The most crucial role of a cancer surgeon is to remove all traces of a tumour during the operation. Unfortunately, it's also one of the most difficult. Distinguishing between cancerous cells and healthy tissue, especially at the boundary of a tumour, is far from easy even for the most experienced surgeons, and leftover cancer cells can grow into new tumours or spread elsewhere in the body
A team from the University of Texas at Austin (UT Austin) has now developed a device that can be used during surgery to give a rapid determination of whether cells at a tumour boundary are healthy or cancerous, thereby improving the accuracy and effectiveness of surgery and reducing the risk of recurrence of cancer. The size and shape of a pen, the device works on contact using the technique of mass spectrometry; the team therefore calls it a MasSpec Pen.

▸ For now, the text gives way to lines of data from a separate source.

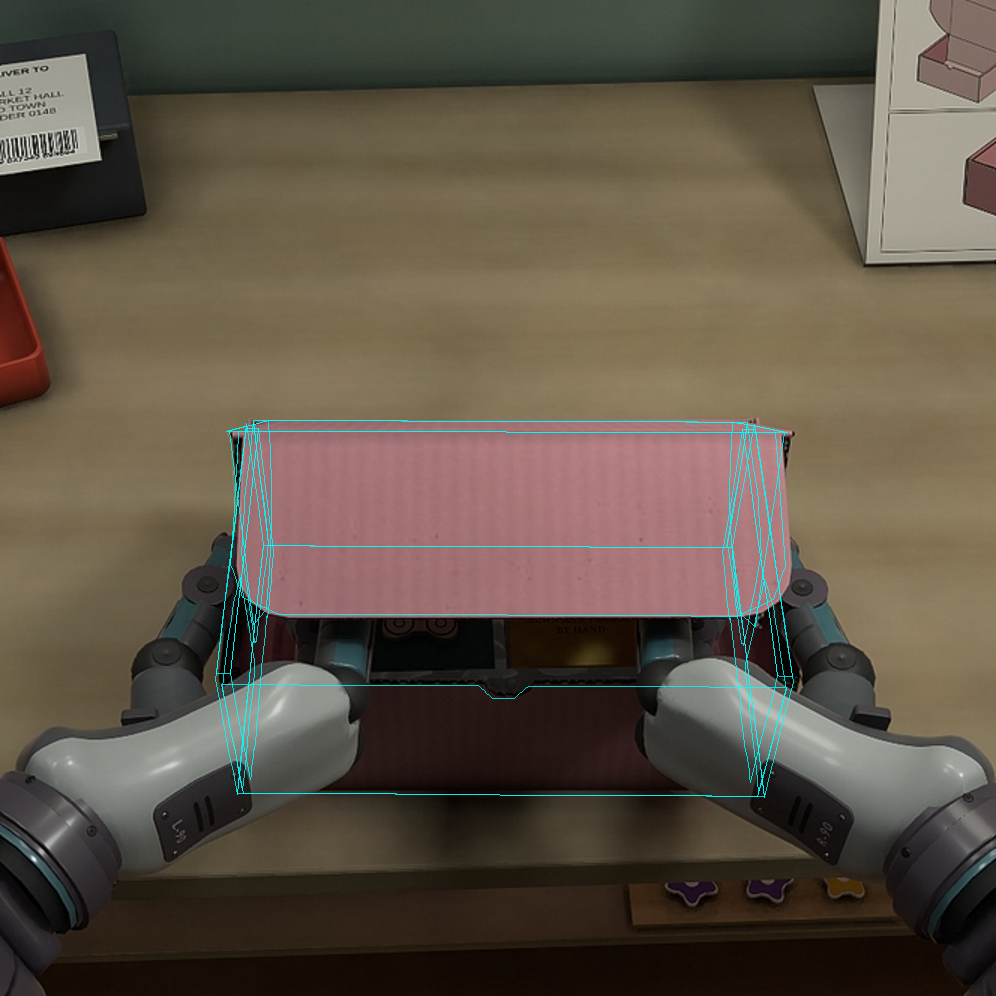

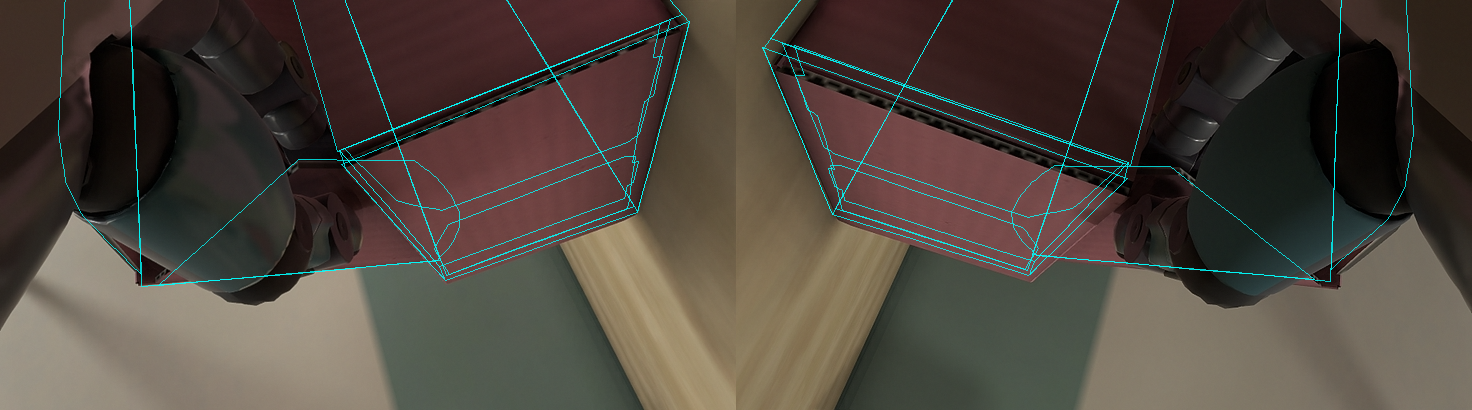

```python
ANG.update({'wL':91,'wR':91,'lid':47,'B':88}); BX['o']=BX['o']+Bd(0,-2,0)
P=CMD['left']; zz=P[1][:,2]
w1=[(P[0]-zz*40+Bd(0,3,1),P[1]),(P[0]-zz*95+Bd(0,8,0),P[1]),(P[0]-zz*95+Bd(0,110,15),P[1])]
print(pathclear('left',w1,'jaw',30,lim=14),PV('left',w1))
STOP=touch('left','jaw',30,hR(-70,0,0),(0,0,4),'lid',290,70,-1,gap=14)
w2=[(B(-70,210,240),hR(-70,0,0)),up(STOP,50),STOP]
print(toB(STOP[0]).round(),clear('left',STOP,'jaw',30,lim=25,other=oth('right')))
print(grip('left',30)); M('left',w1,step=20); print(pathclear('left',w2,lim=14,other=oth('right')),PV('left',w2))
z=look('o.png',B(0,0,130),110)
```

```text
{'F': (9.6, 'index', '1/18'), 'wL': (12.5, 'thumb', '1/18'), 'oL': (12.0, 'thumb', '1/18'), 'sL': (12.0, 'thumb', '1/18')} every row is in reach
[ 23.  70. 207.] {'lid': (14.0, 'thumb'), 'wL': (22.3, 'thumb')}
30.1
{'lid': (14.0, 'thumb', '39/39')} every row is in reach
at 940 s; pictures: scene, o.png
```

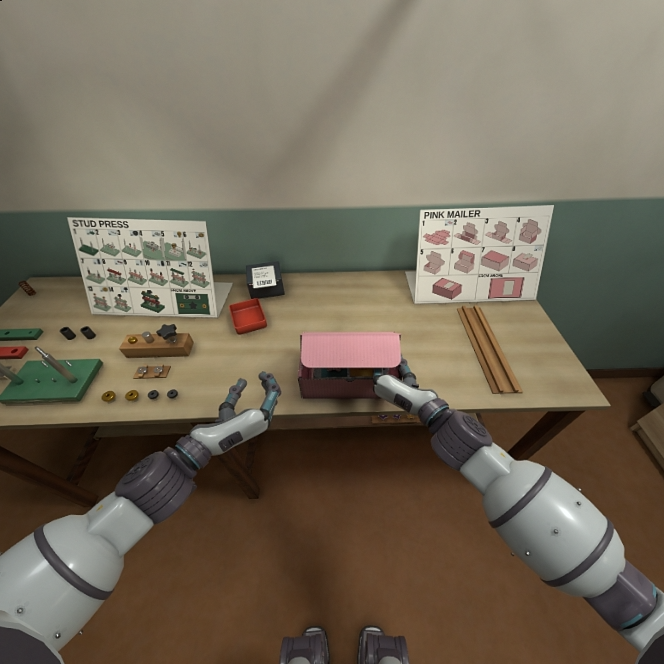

“If you talk to cancer patients after surgery, one of the first things many will say is ‘I hope the surgeon got all the cancer out,’ ” says Livia Schiavinato Eberlin, a chemist at UT Austin who designed the study and led the team. “It’s just heartbreaking when that’s not the case. But our technology could vastly improve the odds that surgeons really do remove every last trace of cancer during surgery.”
Currently, surgeons can use a technique called frozen section analysis during operations to determine the boundary between tumour and healthy cells. However, each sample can take 30 minutes or more to prepare and analyse, increasing the risk of infection and of problems with anaesthesia. Moreover, for some cancers this technique is unreliable.

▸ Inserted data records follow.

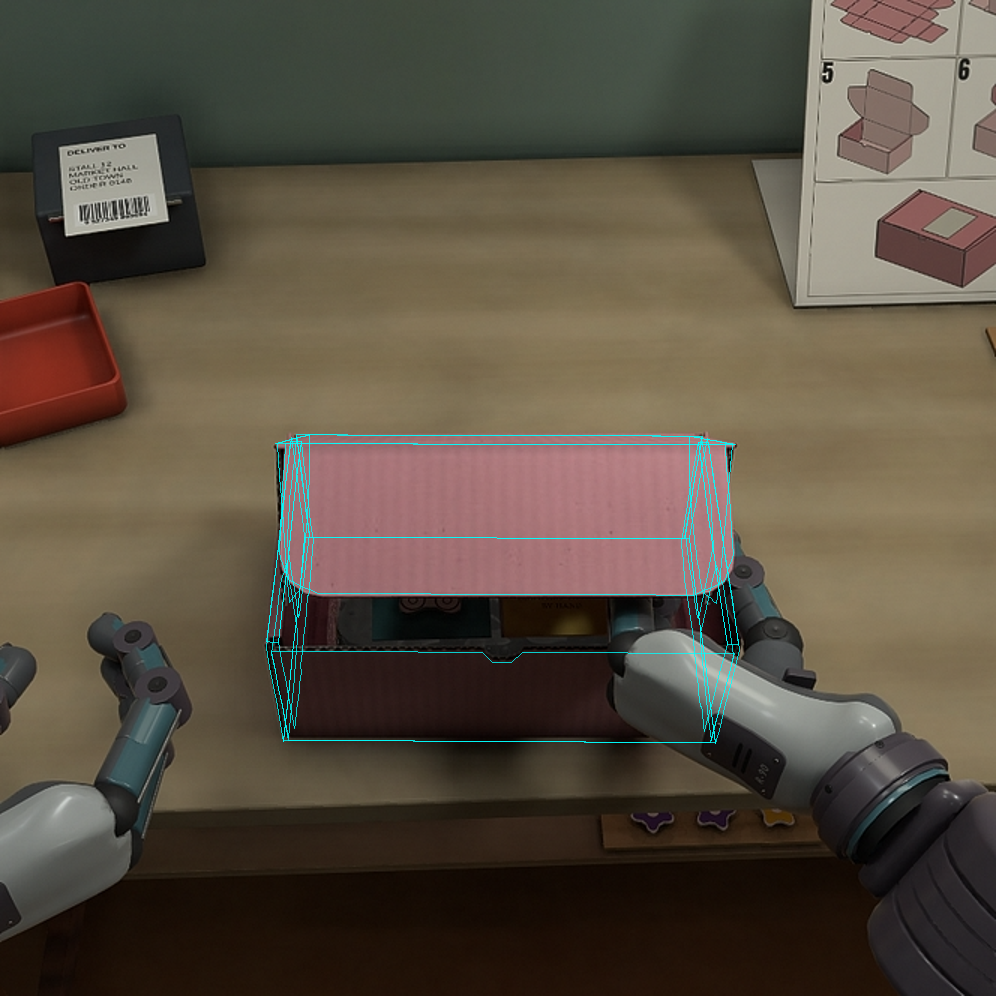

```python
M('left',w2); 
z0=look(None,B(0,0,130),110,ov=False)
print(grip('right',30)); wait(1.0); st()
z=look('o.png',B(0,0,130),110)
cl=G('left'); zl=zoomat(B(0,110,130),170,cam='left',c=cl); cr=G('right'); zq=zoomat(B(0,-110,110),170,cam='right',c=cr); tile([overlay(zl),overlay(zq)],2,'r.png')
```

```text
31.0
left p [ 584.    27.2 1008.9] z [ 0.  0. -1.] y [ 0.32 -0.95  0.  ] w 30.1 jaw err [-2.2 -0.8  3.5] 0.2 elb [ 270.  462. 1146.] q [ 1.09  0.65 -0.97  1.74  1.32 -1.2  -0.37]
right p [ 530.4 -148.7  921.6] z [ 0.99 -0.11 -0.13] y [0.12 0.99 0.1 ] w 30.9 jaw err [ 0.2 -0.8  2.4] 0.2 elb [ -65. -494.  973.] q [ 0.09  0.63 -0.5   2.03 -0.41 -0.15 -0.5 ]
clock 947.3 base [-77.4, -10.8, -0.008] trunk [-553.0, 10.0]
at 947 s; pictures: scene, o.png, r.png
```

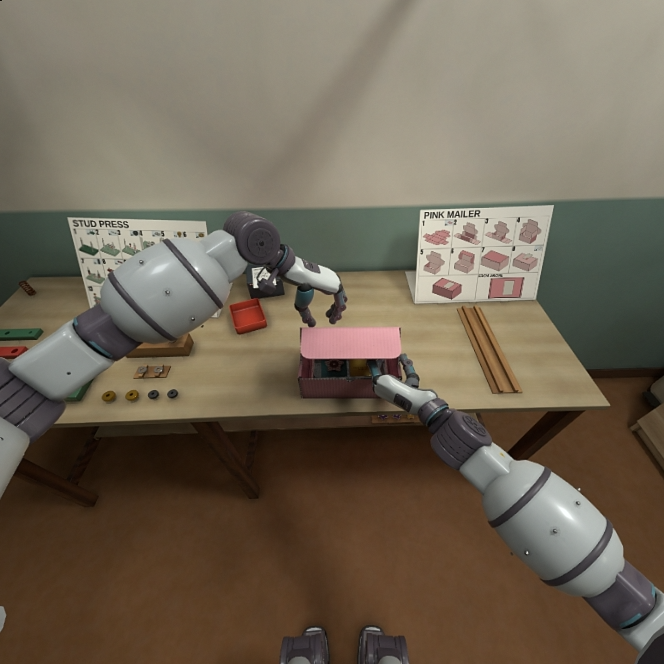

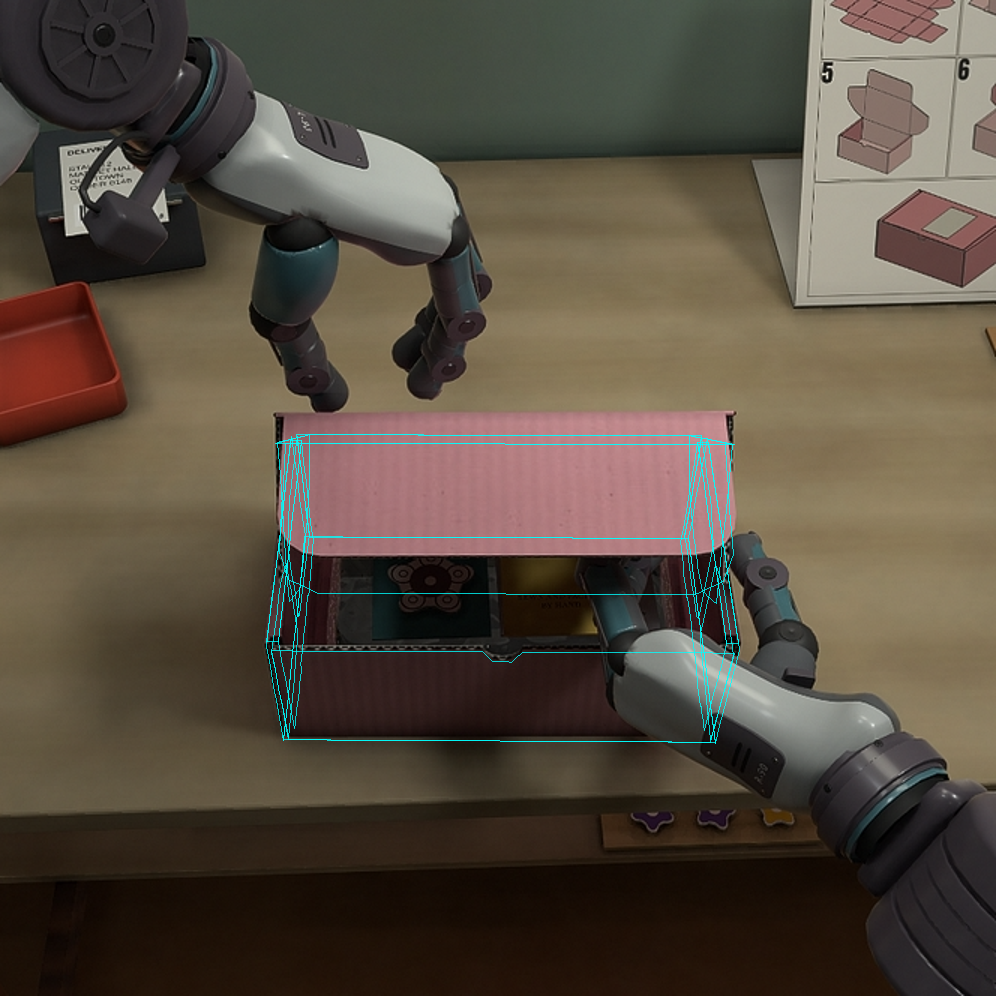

The MasSpec pen works by analysing the molecules produced by cells during their normal processes, such as generating energy and getting rid of waste products. Known as metabolites, these molecules can be used to identify cancer cells because the cells grow out of control and their metabolisms are therefore very different from healthy cells. “Because the metabolites in cancer and normal cells are so different, we extract and analyze them with the MasSpec Pen to obtain a molecular fingerprint of the tissue,” said Eberlin. “What is incredible is that through this simple and gentle chemical process, the MasSpec Pen rapidly provides diagnostic molecular information without causing tissue damage.”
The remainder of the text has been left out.